Le mécénat de compétences, de quoi parle-t-on ?
Rappelons que le mécénat de compétences consiste à mettre à disposition les compétences et/ou le temps de collaborateurs et collaboratrices sur leur temps de travail au service d’associations et de l’intérêt général. Quatre typologies de mécénat sont distinguées dans l’étude que mène Constance aux côtés de Mathilde Renault-Tinacci (INJEP) et Sabine Rozier (Université Paris-Dauphine, Institut IRISSO) :
- Les missions flash, réalisées sur une journée ou demi-journée, engagent des salarié.es ponctuellement, sur des missions courtes
- Les missions de parrainage, qui ont pour objectif principal l’insertion des jeunes ou d’adultes via des dispositifs de mentorat. L’engagement est ponctuel mais s’inscrit dans un temps long
- Les missions de conseil, qui regroupent les missions de prestation de services, avec des consultant·es venant prêter main forte sur un temps plus ou moins long. Parmi les missions classiques, on retrouve notamment la remise à niveau RGPD ou encore du conseil en communication
- Enfin, certain·es salarié·es vont s’engager sur des missions longues (6 mois minimum), occupant, pour la plupart d’entre eux.elles, un poste physique dans l’association. C’est un dispositif que l’on trouve fréquemment mis en œuvre en fin de carrière. « Dans ce cas de figure, il n’est pas rare que les salariés bénévoles soient devenus le véritable couteau suisse de l’association », témoigne Constance.
Enquête et méthodologie
« En menant cette étude, nous voulions répondre à quatre grandes interrogations : quelles sont les associations ayant recours au mécénat de compétences ? Quelles sont leurs besoins et motivations ? Quelles sont les conditions concrètes de ce partenariat ? Quels sont les effets (positifs ou négatifs) pour les associations ? », détaille Constance.
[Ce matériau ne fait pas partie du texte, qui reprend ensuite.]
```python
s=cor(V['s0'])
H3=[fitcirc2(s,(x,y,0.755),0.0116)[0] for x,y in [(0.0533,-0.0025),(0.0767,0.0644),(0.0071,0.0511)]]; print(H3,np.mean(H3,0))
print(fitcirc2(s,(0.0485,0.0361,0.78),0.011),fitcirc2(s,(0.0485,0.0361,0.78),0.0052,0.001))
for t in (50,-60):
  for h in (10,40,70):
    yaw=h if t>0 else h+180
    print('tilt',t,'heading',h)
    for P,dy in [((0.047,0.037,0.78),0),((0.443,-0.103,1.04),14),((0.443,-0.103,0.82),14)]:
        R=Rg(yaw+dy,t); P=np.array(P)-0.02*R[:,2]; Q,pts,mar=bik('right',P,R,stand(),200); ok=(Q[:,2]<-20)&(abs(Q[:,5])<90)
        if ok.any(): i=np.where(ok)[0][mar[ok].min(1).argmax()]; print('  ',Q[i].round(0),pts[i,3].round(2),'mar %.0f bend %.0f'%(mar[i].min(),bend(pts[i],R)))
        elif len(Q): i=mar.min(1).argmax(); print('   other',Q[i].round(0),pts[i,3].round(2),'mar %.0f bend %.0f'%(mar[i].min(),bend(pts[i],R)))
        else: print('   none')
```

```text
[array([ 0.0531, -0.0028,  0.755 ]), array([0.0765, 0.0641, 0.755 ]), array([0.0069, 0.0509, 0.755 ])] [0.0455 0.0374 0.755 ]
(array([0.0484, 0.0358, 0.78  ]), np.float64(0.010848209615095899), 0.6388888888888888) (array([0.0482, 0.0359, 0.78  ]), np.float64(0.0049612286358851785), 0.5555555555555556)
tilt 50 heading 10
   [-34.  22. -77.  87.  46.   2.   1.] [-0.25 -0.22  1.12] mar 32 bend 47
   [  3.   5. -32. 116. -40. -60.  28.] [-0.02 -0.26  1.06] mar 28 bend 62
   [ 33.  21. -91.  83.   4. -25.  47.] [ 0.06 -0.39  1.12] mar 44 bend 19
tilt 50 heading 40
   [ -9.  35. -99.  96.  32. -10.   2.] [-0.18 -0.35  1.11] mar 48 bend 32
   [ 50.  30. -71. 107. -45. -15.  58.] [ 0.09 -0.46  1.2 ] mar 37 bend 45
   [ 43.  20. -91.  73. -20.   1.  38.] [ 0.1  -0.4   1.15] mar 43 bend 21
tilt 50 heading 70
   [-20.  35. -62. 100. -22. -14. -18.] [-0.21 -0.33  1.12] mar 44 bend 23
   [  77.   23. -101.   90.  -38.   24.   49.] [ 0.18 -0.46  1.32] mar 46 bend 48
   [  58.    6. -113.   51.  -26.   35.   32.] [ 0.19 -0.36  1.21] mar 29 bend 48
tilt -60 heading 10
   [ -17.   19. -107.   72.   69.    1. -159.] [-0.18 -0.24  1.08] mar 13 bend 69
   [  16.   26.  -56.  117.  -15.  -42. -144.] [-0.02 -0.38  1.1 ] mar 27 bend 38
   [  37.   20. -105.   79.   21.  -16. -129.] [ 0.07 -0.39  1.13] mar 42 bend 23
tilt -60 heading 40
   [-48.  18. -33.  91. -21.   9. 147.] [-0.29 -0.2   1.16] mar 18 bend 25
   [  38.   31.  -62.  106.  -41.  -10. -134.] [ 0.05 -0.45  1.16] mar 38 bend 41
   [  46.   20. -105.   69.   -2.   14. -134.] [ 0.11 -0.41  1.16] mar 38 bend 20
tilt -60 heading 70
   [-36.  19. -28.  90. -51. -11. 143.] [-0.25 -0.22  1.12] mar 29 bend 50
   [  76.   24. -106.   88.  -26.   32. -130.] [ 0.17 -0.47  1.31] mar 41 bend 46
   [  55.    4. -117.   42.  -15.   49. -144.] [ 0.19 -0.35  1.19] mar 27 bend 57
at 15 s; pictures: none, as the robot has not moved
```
L’étude a débuté en janvier dernier par une première phase d’entretiens avec des représentants institutionnels du monde associatif. Deux enquêtes ethnographiques ont ensuite été réalisées et dix associations situées dans huit régions de France ont été suivies (entretiens, observations) pendant plusieurs mois. Enfin, un questionnaire destiné à l’ensemble des associations françaises est en cours de diffusion. La publication de l’étude est prévue pour début 2023.
« On observe une relative satisfaction sur le terrain. Le mécénat de compétences est un moyen pour les associations de pallier leur difficulté à recourir au salariat et d’obtenir des ressources humaines dont elles ont besoin ».
Les associations sont dans l’ensemble satisfaites du travail accompli, elles peuvent bénéficier d’une expertise pointue et spécialisée notamment sur les formats « missions de conseil ». Mais cette satisfaction cache une partie de l’iceberg : les associations connaissant désormais mieux le dispositif ont su s’adapter et rester vigilantes pour éviter certaines déconvenues. Un apprentissage par l’expérience, en quelque sorte.
La gestion de l’humain au cœur d’une collaboration réussie
La rencontre entre le monde associatif et le monde de l’entreprise peut s’avérer complexe. « Il ne faut pas sous-estimer le choc des cultures entre l’entreprise et le monde associatif, vérifier la motivation des salariés volontaires et leur bonne compréhension de la mission de l’association est essentiel », alerte Constance.
De plus, il n’est pas simple pour les associations d’encadrer les salarié·es volontaires, qui ont un véritable statut hybride (ni salarié, ni bénévole) et des profils très variés (âge, statut...). Si on prend l’exemple bien précis de l’âge, il est parfois complexe pour une association de manager des salariés bénévoles beaucoup plus âgés que la moyenne de la structure ou encore de travailler avec des personnes à qui l’on ne peut pas vraiment donner d’objectifs. Constance relate plusieurs cas où ces obstacles ont mené à la fin de la mission de mécénat : celui d’un salarié volontaire, un homme en fin de carrière refusant d’être managé par des femmes plus jeunes que lui et majoritaires dans l’association ou encore cette salariée volontaire qui, une fois arrivée dans l’association, a décidé de ne réaliser qu’une partie des tâches inscrites sur sa fiche de poste, remettant en considération le cœur de mission même de l’association.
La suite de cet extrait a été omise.